17 July 2011
If there are aliens on other planets, Australia could play a key role in making contact, the nation's leading astronomer Fred Watson says.
But it may depend on an area of Western Australia being chosen as the site for the square kilometer array (SKA), the world's most powerful radio telescope that will also reveal more about the origins of the universe.
The Murchison region in the WA outback is vying with a site in southern Africa for the SKA with a group of international scientists expected to make a final decision in 2012.
Some clues as to the location may be revealed after a meeting in Canada this week involving what has been described as a steering group taking the project forward.
Australia is considered the best location for the SKA but there are suggestions other factors could come into play, including political considerations.
Professor Watson, astronomer in charge at the Australian Astronomical Observatory at Coonabarabran in NSW, said the SKA would be involved in "big picture" science.
"It's about asking the big questions," he told AAP.
"The SKA will be by far the most sensitive radio telescope ever built.
"It will have the potential to reveal all kinds of things ranging from the possibility of picking up signals from aliens, if they exist.
"More seriously, it will look at the early universe, trying to work out how galaxies were formed."
Professor Watson said the SKA would also investigate the "mysterious stuff" called dark matter, which permeates four-fifths of the universe, and possibly reveal how dark matter helped the formation of stars.
"Insights into that are of extreme value to scientists for all kinds of reasons," he said.
"One of which is to confirm the picture we have of the origin of the universe and its early evolution is correct.

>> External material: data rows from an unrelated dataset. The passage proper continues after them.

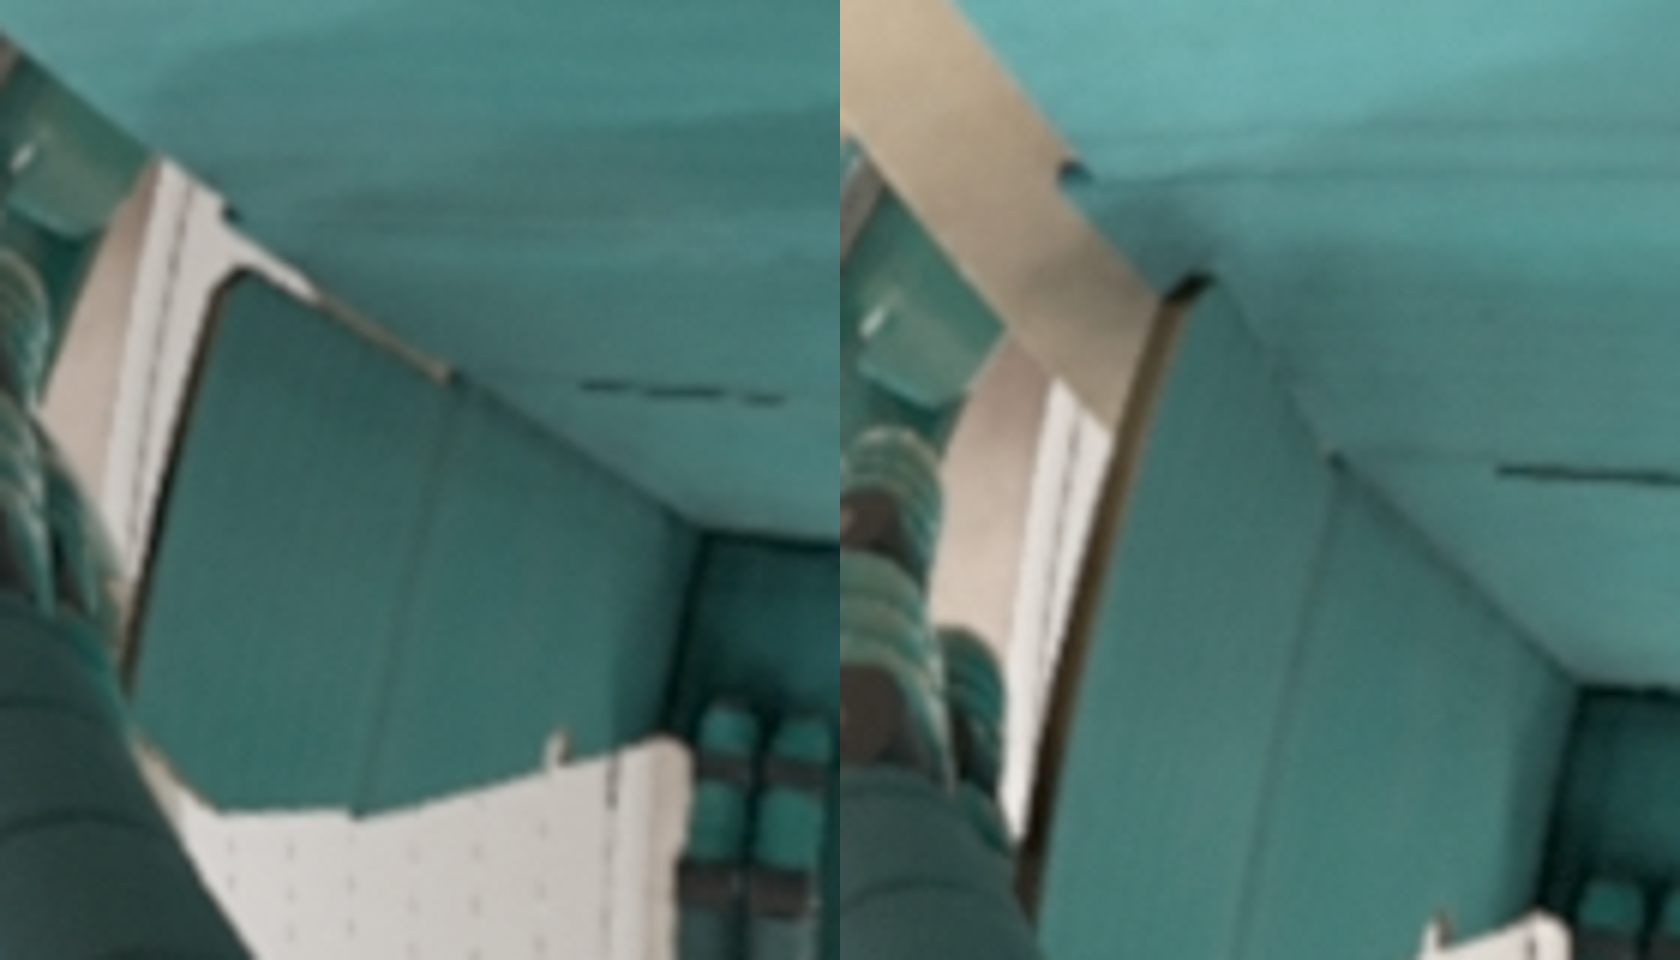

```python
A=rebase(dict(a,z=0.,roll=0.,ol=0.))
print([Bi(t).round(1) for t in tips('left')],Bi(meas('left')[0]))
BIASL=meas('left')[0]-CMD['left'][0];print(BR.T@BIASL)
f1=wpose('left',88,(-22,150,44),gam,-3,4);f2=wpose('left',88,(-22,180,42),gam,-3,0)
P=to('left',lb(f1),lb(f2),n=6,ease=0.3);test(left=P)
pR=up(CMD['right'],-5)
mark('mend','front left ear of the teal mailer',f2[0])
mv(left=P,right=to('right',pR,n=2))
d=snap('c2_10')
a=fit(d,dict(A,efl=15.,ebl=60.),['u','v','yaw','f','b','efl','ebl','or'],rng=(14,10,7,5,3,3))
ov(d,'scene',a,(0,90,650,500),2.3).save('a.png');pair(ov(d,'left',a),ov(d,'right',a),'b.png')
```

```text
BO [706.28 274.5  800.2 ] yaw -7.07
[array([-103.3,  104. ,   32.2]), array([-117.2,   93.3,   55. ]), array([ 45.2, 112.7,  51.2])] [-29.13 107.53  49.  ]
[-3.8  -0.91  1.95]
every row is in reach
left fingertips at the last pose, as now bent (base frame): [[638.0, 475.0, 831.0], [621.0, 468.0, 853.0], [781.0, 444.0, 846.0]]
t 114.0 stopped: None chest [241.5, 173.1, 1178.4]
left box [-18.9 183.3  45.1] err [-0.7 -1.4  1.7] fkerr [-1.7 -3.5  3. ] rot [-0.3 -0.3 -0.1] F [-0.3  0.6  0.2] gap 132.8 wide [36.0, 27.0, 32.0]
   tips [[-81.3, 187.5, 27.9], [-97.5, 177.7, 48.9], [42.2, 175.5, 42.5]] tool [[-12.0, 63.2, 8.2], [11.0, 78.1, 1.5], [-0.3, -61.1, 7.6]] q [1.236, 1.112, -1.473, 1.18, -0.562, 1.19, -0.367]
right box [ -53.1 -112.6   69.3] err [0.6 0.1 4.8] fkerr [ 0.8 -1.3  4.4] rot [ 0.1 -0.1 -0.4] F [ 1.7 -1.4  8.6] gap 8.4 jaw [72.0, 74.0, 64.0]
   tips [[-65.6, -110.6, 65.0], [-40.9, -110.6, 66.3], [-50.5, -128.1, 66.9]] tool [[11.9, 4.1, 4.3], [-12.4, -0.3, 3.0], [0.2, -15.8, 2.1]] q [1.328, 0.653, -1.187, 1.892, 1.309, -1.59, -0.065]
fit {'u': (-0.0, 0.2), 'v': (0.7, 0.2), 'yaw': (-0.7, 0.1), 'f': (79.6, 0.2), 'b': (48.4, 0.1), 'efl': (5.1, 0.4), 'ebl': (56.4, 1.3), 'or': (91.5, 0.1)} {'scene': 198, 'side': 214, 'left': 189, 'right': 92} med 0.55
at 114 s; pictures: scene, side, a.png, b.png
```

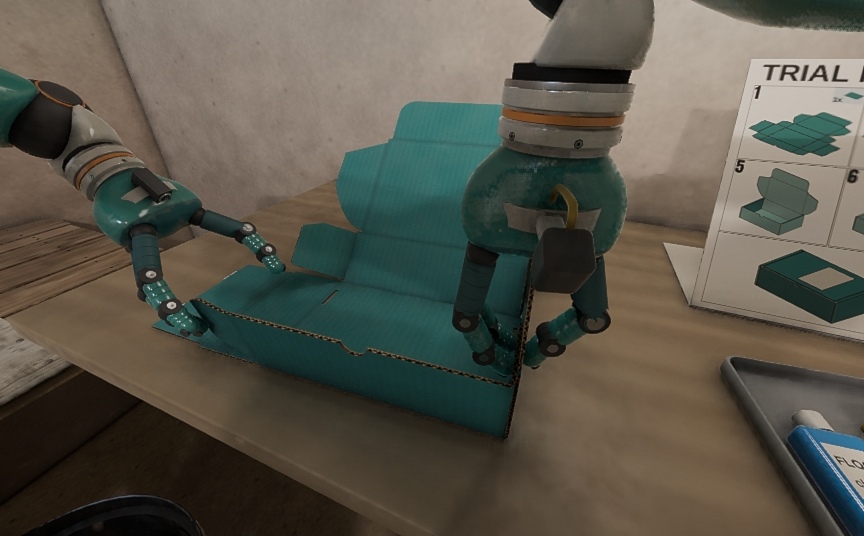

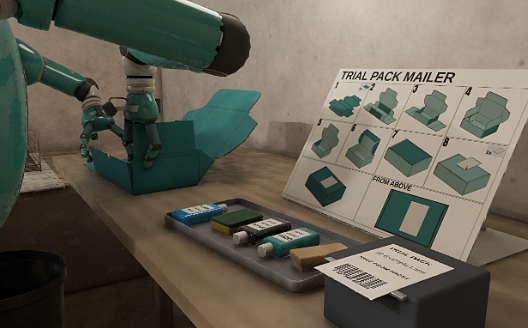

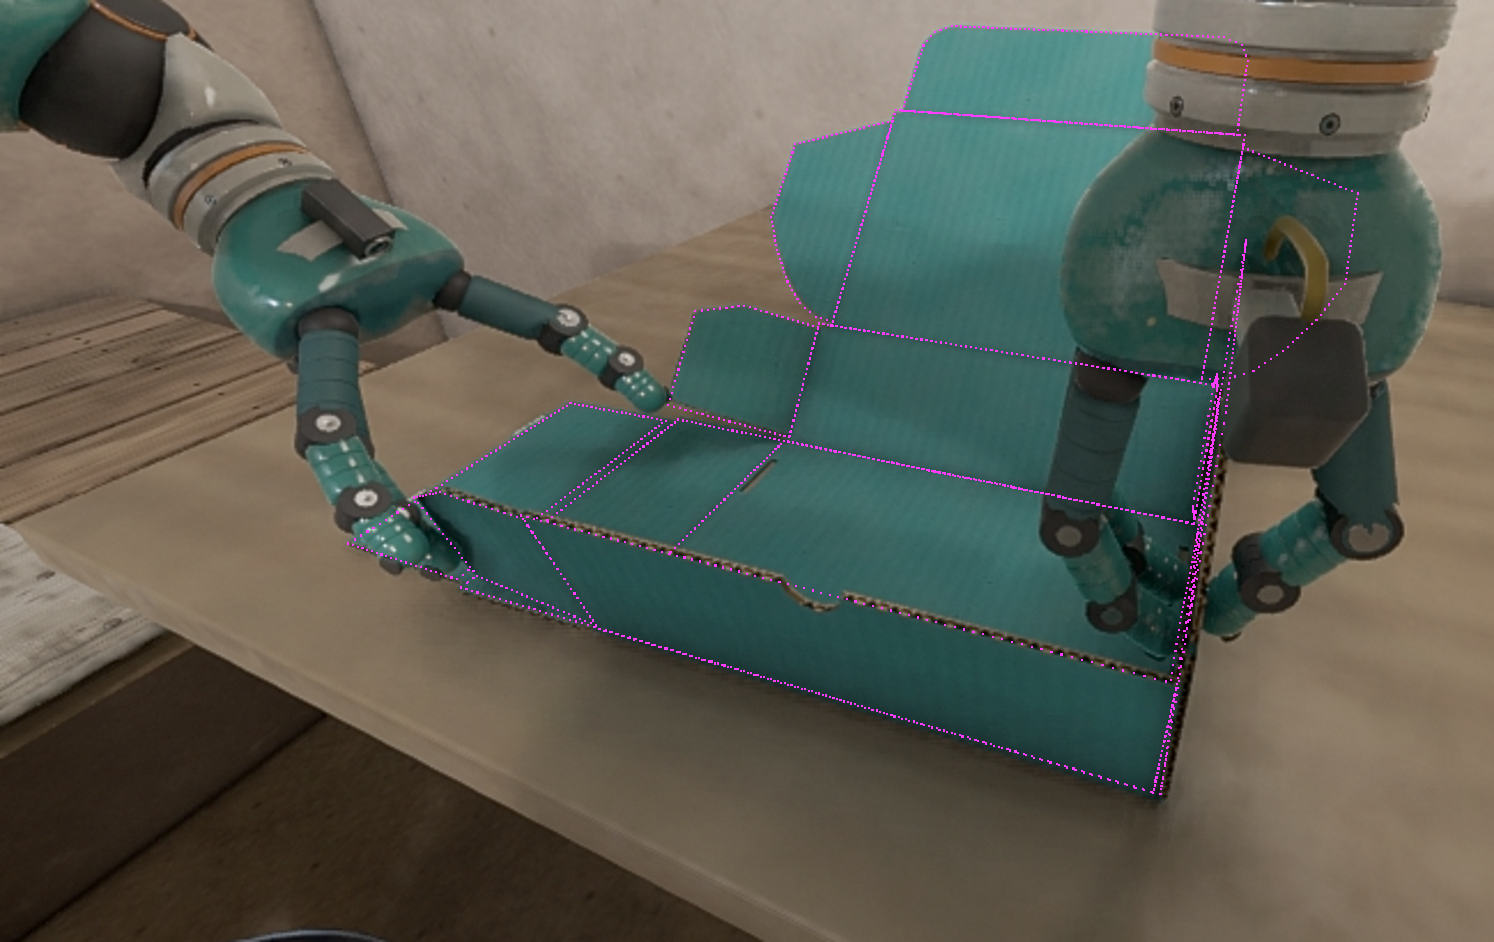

"But more especially to tell us things we simply don't dream about at the moment.
"Always with these things the most exciting discoveries are the ones that are completely unexpected.
"So who knows what a facility like this might produce?"
Professor Watson was in Adelaide on Tuesday for the annual scientific meeting of the Astronomical Society of Australia.
© 2011 AAP
http://www.cosmosmagazine.com/news/712/ ... -telescope
Australia and South Africa are to share the world’s biggest telescope – the Square Kilometre Array.
After an intense six-year battle between the two bidding nations, a split-site solution for the giant radio telescope has been reached, with antennas to be built in both countries.
The decision was made on Friday night at a meeting in Amsterdam of the board of directors of the international SKA Organisation overseeing the telescope’s construction.
It had been feared Australia would miss out, after an independent scientific panel in February narrowly recommended South Africa as the preferred site.
To be one of the great scientific projects of the 21st century, the array will be so sensitive it could detect an aircraft radar on a planet 50 light years away.
It will be able to look back to the dark ages just after the Big Bang, and could help answer some of the big question of the cosmos, such as whether we are alone, and the nature of mysterious dark energy and dark matter.
Due to be fully operational by 2024, the internationally funded project will provide a significant economic boost to both countries, particularly in the construction, engineering and IT sectors.
In a majority determination it was decided that most of the dishes that will comprise the array in the first phase will be built in South Africa and combined with a 64-dish telescope planned there called MeerKAT.
More SKA dishes will be added to a 36-dish telescope almost completed in Australia called the Australian SKA Pathfinder.
A second set of mid-frequency antennae will be built in South Africa and a third set of low frequency antenna will be built in Australia.
The core Australian site is in the remote shire of Murchison, in Western Australia, a radio-quiet zone about 300 kilometres north-east of Geraldton which has only about 100 people in an area larger than Holland.
In South Africa, it is in the Karoo desert in the Northern Cape.
The decision to share the telescope, which will have three types of antennas including 3000 dishes, was made by five of the organisation’s eight member nations – Italy, the Netherlands, Britain, Canada and China.
The concept of building a mega-telescope with a square kilometre of collecting area was proposed 20 years ago.
Australia and South Africa were shortlisted as potential hosts in 2006.
In March, the Herald broke the story that the independent scientific panel had recommended South Africa.
However a final decision was delayed while a new scientific working group investigated the possibility of an ‘‘inclusive approach’’ that would ‘‘maximise the value from the investments made by both countries’’.